The advantages of DSL over what I’ve had to settle for (Comcast cable modem broadband) is that, with a DSL line, I can have a dedicated, all-my-own IP address on the internets, and run a server out of my house. With a dedicated IP address I can have a domain pointed at the IP address, so that people wouldn’t have to remember a string of numbers that might change at any moment. Also, most companies that offer DSL don’t have restrictive terms of service like “If you run a server of any kind (email, ftp, porn, you know) we’re going to sue you and throw you into Gitmo as a terrorist and confiscate all your pretty shiny computers and spit on your friends and family and rape your pets and make fun of your personal consumer electronic device choices”, like, oh, say, Comcast does.

It’s so screwed. Comcast has faster download speeds, and decent upload speeds, but Cthulhu-forbid that you actually, you know, make use of those speeds. So, even though DSL is technically slower, it’s less-encumbered by restrictions of the legalistic type. Depending on where you buy your DSL service from, of course.

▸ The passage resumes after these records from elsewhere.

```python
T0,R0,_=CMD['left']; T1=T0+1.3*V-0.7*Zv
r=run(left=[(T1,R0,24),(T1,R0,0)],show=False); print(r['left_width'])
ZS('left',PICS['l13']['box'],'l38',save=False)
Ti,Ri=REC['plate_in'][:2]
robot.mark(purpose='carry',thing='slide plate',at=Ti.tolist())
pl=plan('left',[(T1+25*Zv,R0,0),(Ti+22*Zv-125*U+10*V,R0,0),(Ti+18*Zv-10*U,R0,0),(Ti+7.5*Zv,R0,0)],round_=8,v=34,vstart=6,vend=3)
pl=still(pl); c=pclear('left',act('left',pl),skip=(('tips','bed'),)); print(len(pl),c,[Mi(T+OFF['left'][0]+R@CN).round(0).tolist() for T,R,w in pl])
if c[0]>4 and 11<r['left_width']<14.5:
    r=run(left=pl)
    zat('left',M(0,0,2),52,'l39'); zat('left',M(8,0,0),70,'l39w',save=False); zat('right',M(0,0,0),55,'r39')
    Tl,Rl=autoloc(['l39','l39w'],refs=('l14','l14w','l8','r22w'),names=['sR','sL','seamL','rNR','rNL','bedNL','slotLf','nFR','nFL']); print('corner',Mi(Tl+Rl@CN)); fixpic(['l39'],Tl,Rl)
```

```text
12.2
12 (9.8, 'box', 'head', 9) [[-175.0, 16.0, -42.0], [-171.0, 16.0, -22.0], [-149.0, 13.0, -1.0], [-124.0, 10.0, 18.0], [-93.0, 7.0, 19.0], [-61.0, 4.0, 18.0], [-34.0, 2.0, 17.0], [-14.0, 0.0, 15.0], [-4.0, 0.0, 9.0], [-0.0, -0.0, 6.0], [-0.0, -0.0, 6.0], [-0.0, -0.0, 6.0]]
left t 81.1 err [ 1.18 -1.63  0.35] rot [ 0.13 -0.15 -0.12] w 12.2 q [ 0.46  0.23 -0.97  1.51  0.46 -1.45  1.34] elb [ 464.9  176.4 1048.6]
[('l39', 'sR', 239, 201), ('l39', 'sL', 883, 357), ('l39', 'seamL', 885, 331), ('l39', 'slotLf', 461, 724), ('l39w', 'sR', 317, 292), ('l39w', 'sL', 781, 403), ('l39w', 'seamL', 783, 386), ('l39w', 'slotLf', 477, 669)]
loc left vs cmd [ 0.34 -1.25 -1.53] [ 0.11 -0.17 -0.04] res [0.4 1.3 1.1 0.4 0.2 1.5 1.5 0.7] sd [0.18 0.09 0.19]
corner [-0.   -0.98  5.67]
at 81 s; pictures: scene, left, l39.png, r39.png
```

Here’s the problem: even though I could go to any of a number of places to buy DSL service (I’m thinking of Speakeasy, myself, but there’s lots of others and I haven’t decided yet)… it all comes in over your phone line.

And, therefore, because DSL comes into your house over phone lines… that means that, essentially, I have to deal with the local telephony monopoly at some point in the transaction.

Y’all may remember my epic battle with the local phone monopoly last year.

I did win that battle, though. Basically. It was a tactical victory. I had to give up my phone number but I got out of a two-year contract without having to pay any early-cancelation fees. And, of course, I got Qwest in trouble with as many as four different consumer-protection agencies. And I got to own the sexiest phone ever (even though it’s very high maintenance and even (shhhh! don’t read this too loud!) a bit… um… jealous, noIamnotkidding).

So the idea of dealing with them again, even through a proxy… well, let’s just say that my cockles remain cold. Unwarmed, even.

Hmmm. Still trying to decide.

Hourly rate

I feel guilty when I’m getting paid $30/hour to “clean up” a Windows PC. I feel guilty because I know I’m going to take several hours pretending I can “clean it up” before I finally get to the point where I bag it and just wipe it clean and start from scratch.

I feel even more guilty when I find out that it’s running Windows ME, which is shit even when compared to other Windows versions. It’s shittier than shit. It’s the shit that shit would shit out if shit could shit. Goddamn, Windows v1.0 would look at WinME and say, “You are shit.” Hell, DOS 6 would think WinME was, yeah, shit.

I’ve now spent three fucking hours and, yeah, I’m at that point. But I’m waiting for that one last spy-ware cleaning program to finish running, even though the little blue bar is only at 10% and hasn’t moved in five minutes. I think I’m going to take myself off the clock while this thing finishes running.